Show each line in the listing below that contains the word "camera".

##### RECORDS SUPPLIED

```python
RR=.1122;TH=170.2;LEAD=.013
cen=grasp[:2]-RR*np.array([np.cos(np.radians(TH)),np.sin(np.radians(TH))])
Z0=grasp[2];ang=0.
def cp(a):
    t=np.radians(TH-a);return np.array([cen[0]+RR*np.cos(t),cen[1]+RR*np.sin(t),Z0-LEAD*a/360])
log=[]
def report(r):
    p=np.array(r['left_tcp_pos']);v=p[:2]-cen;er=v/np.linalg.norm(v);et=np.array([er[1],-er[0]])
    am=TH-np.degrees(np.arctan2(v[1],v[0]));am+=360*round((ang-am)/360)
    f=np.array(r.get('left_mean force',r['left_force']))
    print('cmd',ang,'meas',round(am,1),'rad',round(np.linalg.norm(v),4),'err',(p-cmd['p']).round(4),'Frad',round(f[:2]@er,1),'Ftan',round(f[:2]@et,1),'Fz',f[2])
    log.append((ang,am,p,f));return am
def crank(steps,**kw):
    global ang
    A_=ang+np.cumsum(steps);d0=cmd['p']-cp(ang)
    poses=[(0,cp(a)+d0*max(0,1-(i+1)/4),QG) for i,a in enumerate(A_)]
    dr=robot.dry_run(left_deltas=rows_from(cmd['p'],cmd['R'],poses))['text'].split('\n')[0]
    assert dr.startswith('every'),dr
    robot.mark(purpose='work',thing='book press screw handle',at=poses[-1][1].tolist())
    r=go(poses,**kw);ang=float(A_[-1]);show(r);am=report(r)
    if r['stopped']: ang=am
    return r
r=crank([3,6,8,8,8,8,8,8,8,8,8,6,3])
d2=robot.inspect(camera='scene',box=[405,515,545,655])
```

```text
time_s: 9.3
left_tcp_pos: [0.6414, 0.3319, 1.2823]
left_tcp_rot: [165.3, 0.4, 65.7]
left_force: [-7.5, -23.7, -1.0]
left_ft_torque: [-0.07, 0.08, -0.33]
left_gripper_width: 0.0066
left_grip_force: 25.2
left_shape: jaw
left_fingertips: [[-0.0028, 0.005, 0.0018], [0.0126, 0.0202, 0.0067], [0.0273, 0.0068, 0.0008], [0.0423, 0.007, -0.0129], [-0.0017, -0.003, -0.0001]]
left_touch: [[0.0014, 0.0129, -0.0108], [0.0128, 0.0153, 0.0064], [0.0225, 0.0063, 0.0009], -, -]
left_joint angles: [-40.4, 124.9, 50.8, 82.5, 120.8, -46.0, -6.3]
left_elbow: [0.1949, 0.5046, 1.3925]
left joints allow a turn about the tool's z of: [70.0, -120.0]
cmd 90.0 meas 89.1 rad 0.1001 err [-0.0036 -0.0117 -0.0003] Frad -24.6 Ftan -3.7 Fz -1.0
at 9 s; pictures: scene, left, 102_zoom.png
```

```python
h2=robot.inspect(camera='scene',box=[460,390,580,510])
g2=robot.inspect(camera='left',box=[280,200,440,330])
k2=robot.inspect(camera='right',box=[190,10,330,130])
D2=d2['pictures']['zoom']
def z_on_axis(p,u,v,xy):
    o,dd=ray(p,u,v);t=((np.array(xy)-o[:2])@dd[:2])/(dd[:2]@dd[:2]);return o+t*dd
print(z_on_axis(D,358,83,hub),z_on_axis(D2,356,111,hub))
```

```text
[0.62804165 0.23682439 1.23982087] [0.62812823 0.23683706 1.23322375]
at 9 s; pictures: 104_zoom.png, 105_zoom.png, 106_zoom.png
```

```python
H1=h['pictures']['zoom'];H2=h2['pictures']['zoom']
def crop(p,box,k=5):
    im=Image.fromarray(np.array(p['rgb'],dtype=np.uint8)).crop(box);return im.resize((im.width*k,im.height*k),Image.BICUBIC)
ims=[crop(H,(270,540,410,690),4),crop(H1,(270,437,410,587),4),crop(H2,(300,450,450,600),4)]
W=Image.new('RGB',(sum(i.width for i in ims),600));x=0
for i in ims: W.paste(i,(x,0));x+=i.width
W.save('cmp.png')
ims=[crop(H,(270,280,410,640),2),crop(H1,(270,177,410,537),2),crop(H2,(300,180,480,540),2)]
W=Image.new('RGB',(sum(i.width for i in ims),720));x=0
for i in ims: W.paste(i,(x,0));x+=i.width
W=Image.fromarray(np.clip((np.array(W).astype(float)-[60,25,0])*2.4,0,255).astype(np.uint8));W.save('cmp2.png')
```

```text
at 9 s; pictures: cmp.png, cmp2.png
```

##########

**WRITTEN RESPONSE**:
d2=robot.inspect(camera='scene',box=[405,515,545,655])
h2=robot.inspect(camera='scene',box=[460,390,580,510])
g2=robot.inspect(camera='left',box=[280,200,440,330])
k2=robot.inspect(camera='right',box=[190,10,330,130])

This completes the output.